И Эли приснился странный сон… как будто он держит в объятиях девушку с длинными черными волосами и что это та англичаночка с веснушками. И вот она протянула к нему руку и дотронулась до его лица, и рядом с обветренной, небритой щекой оказалось что-то нежное и душистое, как лепесток розы. А там, где прежде был холод и пустота, чувствовалось тепло другого тела.
Это было странное и жутковатое состояние восторга, которое свалилось на него так неожиданно. Девушка что-то шептала ему в ухо… это был голос Милли Смит, вот она бежит по песку Лантау вместе с Эли. Он опять увидел маленькие фонтанчики песка под ее босыми ногами, как тогда, когда она бежала, и черные волосы развевались на ветру…
Но когда Эли открыл глаза, перед ним было совсем другое лицо.

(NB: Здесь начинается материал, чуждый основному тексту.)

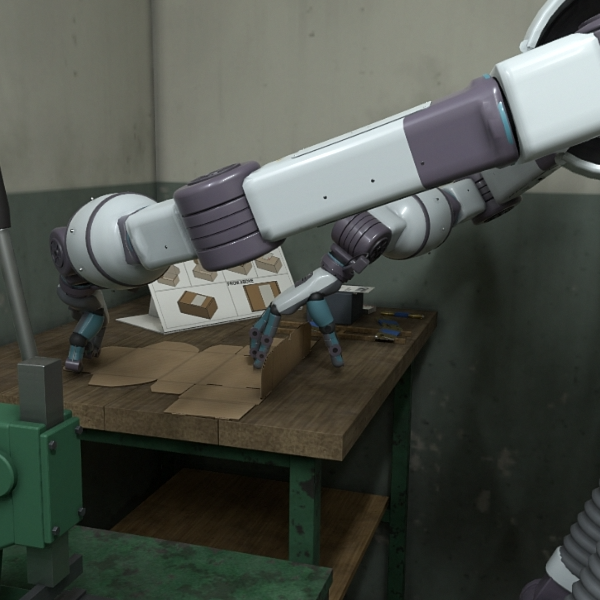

Лицо азиатской красавицы с миндалевидными глазами, уголки которых уходили к вискам. У Милли Смит было белое личико с нежными правильными чертами, а у этой девушки оно было смуглым и слегка обветренным, как у многих обитателей прибрежных сампанов, которые носят широкополые соломенные шляпы и болтают между собой на кантонском диалекте.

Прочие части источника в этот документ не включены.